Source - Alliance News

Mothercare PLC on Friday reported higher interim profit as cost of sales declined faster than revenue.

The Hemel Hempstead, England-based operator of a retail franchise focused on parents and young children said in the 26 weeks to September 23, pretax profit jumped to £2.0 million from £800,000 a year ago. This came despite topline pressure.

International retail sales by franchise partners fell 15% on-year to £137.2 million, from £162.1 million a year before.

It reflects difficult trading conditions in the Middle East, the firm explained. Its revenue declined 25% to £29.0 million from £38.5 million, having seen a steady fall from £41.7 million and £44.4 million two and three prior half-years respectively.
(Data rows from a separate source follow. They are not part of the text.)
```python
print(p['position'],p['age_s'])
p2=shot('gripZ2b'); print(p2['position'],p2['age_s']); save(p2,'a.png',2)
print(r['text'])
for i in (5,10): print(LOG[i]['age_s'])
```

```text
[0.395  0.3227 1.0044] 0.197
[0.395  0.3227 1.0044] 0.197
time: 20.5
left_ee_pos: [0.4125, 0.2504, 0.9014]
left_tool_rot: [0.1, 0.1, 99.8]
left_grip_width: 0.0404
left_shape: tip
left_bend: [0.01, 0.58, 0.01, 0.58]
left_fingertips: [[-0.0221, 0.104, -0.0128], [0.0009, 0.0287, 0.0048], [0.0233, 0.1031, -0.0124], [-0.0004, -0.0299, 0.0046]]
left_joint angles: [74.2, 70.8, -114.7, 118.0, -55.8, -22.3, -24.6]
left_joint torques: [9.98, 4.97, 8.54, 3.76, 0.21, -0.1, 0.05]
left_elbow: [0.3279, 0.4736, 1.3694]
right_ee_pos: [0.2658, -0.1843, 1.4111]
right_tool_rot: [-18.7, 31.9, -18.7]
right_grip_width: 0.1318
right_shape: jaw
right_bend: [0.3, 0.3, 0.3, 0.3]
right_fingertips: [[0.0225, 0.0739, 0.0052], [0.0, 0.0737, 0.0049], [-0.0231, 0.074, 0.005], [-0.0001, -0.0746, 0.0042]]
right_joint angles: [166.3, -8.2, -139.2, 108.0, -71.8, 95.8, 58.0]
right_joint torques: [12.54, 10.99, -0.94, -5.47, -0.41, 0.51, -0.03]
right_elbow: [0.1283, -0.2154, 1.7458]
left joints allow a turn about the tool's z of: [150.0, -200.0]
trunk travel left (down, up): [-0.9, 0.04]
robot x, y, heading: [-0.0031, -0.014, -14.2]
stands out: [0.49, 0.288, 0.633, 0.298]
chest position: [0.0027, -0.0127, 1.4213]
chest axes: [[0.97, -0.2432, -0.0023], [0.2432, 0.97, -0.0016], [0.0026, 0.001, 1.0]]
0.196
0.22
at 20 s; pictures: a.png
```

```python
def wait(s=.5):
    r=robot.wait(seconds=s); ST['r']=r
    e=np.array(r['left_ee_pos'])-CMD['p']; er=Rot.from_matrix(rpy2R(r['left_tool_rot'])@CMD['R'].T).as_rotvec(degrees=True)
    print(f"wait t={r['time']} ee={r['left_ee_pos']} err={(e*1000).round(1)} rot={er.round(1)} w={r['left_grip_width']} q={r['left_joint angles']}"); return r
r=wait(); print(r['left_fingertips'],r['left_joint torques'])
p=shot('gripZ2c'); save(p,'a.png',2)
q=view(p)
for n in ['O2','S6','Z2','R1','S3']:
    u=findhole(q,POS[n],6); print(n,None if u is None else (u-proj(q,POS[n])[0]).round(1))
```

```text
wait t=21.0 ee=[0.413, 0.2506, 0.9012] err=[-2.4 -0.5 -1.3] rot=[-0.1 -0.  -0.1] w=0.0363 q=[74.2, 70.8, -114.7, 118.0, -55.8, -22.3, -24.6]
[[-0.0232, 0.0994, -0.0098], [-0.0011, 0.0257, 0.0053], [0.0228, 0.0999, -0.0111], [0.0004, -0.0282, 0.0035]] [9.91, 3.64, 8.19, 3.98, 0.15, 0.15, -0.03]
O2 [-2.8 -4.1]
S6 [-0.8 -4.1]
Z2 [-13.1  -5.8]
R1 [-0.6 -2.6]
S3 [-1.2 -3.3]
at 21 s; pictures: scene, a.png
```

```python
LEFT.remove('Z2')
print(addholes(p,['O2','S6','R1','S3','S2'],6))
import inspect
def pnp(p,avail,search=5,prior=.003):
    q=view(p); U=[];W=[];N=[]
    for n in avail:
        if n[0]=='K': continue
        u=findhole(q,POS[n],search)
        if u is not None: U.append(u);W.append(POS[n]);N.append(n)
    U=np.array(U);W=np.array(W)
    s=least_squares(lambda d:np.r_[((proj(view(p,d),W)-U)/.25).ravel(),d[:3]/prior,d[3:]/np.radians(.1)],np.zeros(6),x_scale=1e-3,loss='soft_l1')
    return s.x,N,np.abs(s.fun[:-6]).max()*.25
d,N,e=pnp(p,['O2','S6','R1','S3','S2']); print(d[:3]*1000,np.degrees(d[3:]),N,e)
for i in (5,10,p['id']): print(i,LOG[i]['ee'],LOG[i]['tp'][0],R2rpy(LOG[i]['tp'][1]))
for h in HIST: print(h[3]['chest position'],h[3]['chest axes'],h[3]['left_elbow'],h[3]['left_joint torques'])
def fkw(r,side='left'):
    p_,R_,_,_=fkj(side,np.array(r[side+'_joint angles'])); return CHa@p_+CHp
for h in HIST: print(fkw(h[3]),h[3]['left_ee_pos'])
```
Mothercare’s cost of sales meanwhile decreased by 30% to £19.0 million from £27.5 million, while administrative expenses narrowed 21% to £6.4 million from £8.1 million.

‘We are continuing with our efforts to refinance the group and remain in discussions with key stakeholders and financing partners to ensure that the group has adequate and appropriate financing for the future,’ said Chair Clive Wiley.

Looking ahead, he said: ‘We remain focused on restoring critical mass and monetising the Mothercare global brand IP to further free up cashflow, in addition to the significant reduction in pension contributions, to invest in the long-term corporate development of the group.’

The company declared no dividend, unchanged from a year ago.

Mothercare shares rose 4.3% to 4.90 pence each on Friday morning in London.